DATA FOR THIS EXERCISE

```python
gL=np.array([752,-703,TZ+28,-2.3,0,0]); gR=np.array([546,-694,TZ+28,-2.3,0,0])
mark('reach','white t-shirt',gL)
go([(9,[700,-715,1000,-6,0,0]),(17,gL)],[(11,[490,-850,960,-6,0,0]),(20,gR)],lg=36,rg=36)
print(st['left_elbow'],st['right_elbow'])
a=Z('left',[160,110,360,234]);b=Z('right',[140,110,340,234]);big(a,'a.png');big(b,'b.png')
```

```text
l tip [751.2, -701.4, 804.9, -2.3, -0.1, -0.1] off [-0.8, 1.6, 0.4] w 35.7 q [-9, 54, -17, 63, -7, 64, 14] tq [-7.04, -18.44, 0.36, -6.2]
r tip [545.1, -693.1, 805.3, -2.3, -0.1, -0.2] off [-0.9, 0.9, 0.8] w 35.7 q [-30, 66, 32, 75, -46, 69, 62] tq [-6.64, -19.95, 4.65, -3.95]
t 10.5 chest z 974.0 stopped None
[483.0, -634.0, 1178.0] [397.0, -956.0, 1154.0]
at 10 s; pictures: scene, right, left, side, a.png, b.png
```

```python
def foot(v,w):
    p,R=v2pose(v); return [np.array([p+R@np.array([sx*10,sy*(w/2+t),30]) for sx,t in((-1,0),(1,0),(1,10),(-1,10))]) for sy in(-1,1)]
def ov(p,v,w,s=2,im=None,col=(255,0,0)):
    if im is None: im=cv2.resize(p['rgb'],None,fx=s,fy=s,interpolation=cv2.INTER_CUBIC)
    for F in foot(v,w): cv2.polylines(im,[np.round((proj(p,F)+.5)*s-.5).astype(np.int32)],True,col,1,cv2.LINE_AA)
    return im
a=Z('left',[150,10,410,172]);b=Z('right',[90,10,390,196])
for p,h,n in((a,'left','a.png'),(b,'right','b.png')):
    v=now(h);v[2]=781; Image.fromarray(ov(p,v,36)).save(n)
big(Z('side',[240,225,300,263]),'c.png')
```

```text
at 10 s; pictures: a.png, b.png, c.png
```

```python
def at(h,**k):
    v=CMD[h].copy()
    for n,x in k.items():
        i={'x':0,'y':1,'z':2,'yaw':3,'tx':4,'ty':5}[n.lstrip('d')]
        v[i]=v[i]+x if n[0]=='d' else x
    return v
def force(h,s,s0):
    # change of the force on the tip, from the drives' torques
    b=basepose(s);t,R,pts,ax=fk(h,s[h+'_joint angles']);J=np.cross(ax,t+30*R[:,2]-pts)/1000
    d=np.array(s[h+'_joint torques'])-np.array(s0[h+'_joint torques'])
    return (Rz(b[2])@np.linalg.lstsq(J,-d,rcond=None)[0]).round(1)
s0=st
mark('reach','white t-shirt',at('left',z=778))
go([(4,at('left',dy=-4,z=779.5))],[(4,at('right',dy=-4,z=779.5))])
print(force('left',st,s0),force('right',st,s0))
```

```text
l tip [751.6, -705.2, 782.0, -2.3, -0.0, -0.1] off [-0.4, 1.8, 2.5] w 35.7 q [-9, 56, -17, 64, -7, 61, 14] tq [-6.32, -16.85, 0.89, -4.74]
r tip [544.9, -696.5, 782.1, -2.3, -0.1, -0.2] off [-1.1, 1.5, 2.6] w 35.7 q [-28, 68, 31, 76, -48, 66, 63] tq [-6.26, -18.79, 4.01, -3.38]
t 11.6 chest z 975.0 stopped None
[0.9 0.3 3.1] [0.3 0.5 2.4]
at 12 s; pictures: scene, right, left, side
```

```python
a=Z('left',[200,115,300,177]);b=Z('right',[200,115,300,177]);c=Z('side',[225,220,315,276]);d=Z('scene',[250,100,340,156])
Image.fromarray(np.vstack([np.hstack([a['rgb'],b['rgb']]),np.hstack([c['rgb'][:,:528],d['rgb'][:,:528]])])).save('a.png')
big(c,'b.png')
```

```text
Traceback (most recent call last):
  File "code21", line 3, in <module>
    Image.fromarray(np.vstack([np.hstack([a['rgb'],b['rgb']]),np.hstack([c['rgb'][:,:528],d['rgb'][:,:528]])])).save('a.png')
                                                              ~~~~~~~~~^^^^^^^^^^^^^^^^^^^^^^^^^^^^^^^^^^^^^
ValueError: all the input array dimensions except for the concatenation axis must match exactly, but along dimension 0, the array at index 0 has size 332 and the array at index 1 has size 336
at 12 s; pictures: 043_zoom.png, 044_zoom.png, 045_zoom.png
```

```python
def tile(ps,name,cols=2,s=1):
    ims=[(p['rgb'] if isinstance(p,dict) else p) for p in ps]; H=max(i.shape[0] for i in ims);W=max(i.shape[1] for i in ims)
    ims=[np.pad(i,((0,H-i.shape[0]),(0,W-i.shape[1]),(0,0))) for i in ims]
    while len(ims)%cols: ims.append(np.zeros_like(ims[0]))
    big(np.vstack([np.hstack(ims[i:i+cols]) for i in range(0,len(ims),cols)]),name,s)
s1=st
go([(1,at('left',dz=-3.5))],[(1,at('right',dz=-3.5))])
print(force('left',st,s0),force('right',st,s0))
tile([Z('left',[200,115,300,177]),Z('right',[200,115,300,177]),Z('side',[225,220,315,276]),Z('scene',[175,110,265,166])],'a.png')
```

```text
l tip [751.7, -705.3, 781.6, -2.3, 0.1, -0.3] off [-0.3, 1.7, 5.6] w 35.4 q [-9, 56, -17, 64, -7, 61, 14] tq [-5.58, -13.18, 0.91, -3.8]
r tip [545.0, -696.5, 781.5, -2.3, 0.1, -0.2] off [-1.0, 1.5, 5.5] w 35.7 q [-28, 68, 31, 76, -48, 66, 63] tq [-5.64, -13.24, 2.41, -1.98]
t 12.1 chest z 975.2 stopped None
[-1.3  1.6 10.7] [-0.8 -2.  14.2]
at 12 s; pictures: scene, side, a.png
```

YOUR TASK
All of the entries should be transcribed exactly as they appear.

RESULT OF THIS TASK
```python
gL=np.array([752,-703,TZ+28,-2.3,0,0]); gR=np.array([546,-694,TZ+28,-2.3,0,0])
mark('reach','white t-shirt',gL)
go([(9,[700,-715,1000,-6,0,0]),(17,gL)],[(11,[490,-850,960,-6,0,0]),(20,gR)],lg=36,rg=36)
print(st['left_elbow'],st['right_elbow'])
a=Z('left',[160,110,360,234]);b=Z('right',[140,110,340,234]);big(a,'a.png');big(b,'b.png')
```

```text
l tip [751.2, -701.4, 804.9, -2.3, -0.1, -0.1] off [-0.8, 1.6, 0.4] w 35.7 q [-9, 54, -17, 63, -7, 64, 14] tq [-7.04, -18.44, 0.36, -6.2]
r tip [545.1, -693.1, 805.3, -2.3, -0.1, -0.2] off [-0.9, 0.9, 0.8] w 35.7 q [-30, 66, 32, 75, -46, 69, 62] tq [-6.64, -19.95, 4.65, -3.95]
t 10.5 chest z 974.0 stopped None
[483.0, -634.0, 1178.0] [397.0, -956.0, 1154.0]
at 10 s; pictures: scene, right, left, side, a.png, b.png
```

```python
def foot(v,w):
    p,R=v2pose(v); return [np.array([p+R@np.array([sx*10,sy*(w/2+t),30]) for sx,t in((-1,0),(1,0),(1,10),(-1,10))]) for sy in(-1,1)]
def ov(p,v,w,s=2,im=None,col=(255,0,0)):
    if im is None: im=cv2.resize(p['rgb'],None,fx=s,fy=s,interpolation=cv2.INTER_CUBIC)
    for F in foot(v,w): cv2.polylines(im,[np.round((proj(p,F)+.5)*s-.5).astype(np.int32)],True,col,1,cv2.LINE_AA)
    return im
a=Z('left',[150,10,410,172]);b=Z('right',[90,10,390,196])
for p,h,n in((a,'left','a.png'),(b,'right','b.png')):
    v=now(h);v[2]=781; Image.fromarray(ov(p,v,36)).save(n)
big(Z('side',[240,225,300,263]),'c.png')
```

```text
at 10 s; pictures: a.png, b.png, c.png
```

```python
def at(h,**k):
    v=CMD[h].copy()
    for n,x in k.items():
        i={'x':0,'y':1,'z':2,'yaw':3,'tx':4,'ty':5}[n.lstrip('d')]
        v[i]=v[i]+x if n[0]=='d' else x
    return v
def force(h,s,s0):
    # change of the force on the tip, from the drives' torques
    b=basepose(s);t,R,pts,ax=fk(h,s[h+'_joint angles']);J=np.cross(ax,t+30*R[:,2]-pts)/1000
    d=np.array(s[h+'_joint torques'])-np.array(s0[h+'_joint torques'])
    return (Rz(b[2])@np.linalg.lstsq(J,-d,rcond=None)[0]).round(1)
s0=st
mark('reach','white t-shirt',at('left',z=778))
go([(4,at('left',dy=-4,z=779.5))],[(4,at('right',dy=-4,z=779.5))])
print(force('left',st,s0),force('right',st,s0))
```

```text
l tip [751.6, -705.2, 782.0, -2.3, -0.0, -0.1] off [-0.4, 1.8, 2.5] w 35.7 q [-9, 56, -17, 64, -7, 61, 14] tq [-6.32, -16.85, 0.89, -4.74]
r tip [544.9, -696.5, 782.1, -2.3, -0.1, -0.2] off [-1.1, 1.5, 2.6] w 35.7 q [-28, 68, 31, 76, -48, 66, 63] tq [-6.26, -18.79, 4.01, -3.38]
t 11.6 chest z 975.0 stopped None
[0.9 0.3 3.1] [0.3 0.5 2.4]
at 12 s; pictures: scene, right, left, side
```

```python
a=Z('left',[200,115,300,177]);b=Z('right',[200,115,300,177]);c=Z('side',[225,220,315,276]);d=Z('scene',[250,100,340,156])
Image.fromarray(np.vstack([np.hstack([a['rgb'],b['rgb']]),np.hstack([c['rgb'][:,:528],d['rgb'][:,:528]])])).save('a.png')
big(c,'b.png')
```

```text
Traceback (most recent call last):
  File "code21", line 3, in <module>
    Image.fromarray(np.vstack([np.hstack([a['rgb'],b['rgb']]),np.hstack([c['rgb'][:,:528],d['rgb'][:,:528]])])).save('a.png')
                                                              ~~~~~~~~~^^^^^^^^^^^^^^^^^^^^^^^^^^^^^^^^^^^^^
ValueError: all the input array dimensions except for the concatenation axis must match exactly, but along dimension 0, the array at index 0 has size 332 and the array at index 1 has size 336
at 12 s; pictures: 043_zoom.png, 044_zoom.png, 045_zoom.png
```

```python
def tile(ps,name,cols=2,s=1):
    ims=[(p['rgb'] if isinstance(p,dict) else p) for p in ps]; H=max(i.shape[0] for i in ims);W=max(i.shape[1] for i in ims)
    ims=[np.pad(i,((0,H-i.shape[0]),(0,W-i.shape[1]),(0,0))) for i in ims]
    while len(ims)%cols: ims.append(np.zeros_like(ims[0]))
    big(np.vstack([np.hstack(ims[i:i+cols]) for i in range(0,len(ims),cols)]),name,s)
s1=st
go([(1,at('left',dz=-3.5))],[(1,at('right',dz=-3.5))])
print(force('left',st,s0),force('right',st,s0))
tile([Z('left',[200,115,300,177]),Z('right',[200,115,300,177]),Z('side',[225,220,315,276]),Z('scene',[175,110,265,166])],'a.png')
```

```text
l tip [751.7, -705.3, 781.6, -2.3, 0.1, -0.3] off [-0.3, 1.7, 5.6] w 35.4 q [-9, 56, -17, 64, -7, 61, 14] tq [-5.58, -13.18, 0.91, -3.8]
r tip [545.0, -696.5, 781.5, -2.3, 0.1, -0.2] off [-1.0, 1.5, 5.5] w 35.7 q [-28, 68, 31, 76, -48, 66, 63] tq [-5.64, -13.24, 2.41, -1.98]
t 12.1 chest z 975.2 stopped None
[-1.3  1.6 10.7] [-0.8 -2.  14.2]
at 12 s; pictures: scene, side, a.png
```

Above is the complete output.